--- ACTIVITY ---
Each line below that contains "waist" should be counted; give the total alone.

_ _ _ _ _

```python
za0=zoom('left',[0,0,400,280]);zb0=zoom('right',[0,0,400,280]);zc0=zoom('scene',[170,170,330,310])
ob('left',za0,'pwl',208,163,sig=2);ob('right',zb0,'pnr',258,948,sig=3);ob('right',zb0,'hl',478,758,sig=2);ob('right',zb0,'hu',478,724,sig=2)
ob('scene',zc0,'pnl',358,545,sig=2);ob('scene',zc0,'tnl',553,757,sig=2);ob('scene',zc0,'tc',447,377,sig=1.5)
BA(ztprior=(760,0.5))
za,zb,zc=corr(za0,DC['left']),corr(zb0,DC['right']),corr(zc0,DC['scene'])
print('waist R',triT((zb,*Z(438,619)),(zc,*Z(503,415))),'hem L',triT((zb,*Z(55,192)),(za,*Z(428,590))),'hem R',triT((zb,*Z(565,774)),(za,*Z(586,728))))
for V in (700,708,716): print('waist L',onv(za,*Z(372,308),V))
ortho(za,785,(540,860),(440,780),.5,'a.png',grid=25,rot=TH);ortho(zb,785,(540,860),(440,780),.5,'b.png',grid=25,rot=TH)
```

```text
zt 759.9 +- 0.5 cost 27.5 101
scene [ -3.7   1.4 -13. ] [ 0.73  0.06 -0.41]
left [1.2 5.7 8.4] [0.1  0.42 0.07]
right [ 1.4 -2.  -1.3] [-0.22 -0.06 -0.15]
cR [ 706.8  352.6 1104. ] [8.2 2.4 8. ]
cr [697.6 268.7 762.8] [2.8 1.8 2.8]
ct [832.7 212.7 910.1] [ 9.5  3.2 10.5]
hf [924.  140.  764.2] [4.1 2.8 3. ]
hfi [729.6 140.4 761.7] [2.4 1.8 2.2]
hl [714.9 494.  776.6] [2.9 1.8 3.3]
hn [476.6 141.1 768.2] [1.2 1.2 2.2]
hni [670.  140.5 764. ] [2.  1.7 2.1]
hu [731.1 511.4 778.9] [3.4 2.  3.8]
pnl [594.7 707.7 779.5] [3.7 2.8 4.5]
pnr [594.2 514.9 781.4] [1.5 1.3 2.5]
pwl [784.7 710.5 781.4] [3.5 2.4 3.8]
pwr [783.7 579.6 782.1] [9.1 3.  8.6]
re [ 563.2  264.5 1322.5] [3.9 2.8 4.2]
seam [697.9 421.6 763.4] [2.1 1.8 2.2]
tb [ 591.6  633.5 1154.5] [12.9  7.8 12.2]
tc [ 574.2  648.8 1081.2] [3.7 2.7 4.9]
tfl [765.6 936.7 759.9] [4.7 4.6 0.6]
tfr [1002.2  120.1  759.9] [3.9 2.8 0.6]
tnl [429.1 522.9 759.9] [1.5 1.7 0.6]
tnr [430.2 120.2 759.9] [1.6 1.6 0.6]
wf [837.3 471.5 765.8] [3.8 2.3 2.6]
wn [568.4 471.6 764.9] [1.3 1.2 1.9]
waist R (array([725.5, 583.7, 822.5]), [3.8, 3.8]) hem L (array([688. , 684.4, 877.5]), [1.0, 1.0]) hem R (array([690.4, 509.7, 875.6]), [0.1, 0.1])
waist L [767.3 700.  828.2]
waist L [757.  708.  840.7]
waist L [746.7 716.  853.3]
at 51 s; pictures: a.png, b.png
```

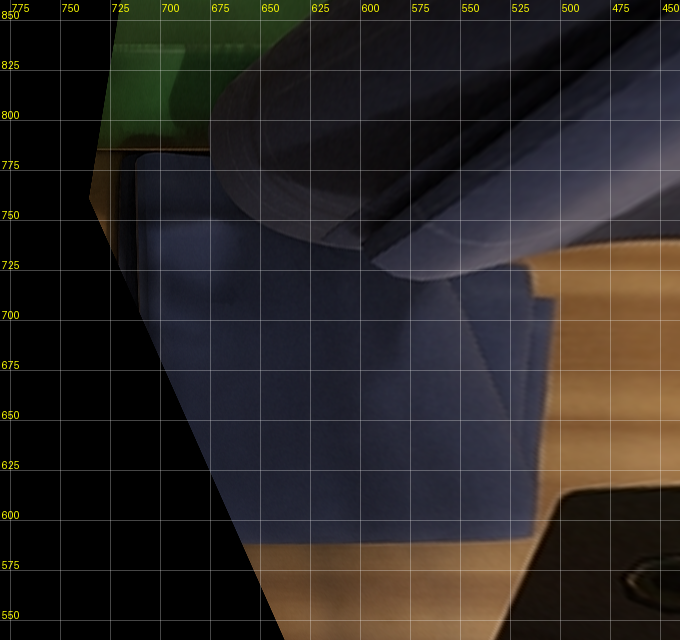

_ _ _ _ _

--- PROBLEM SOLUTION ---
6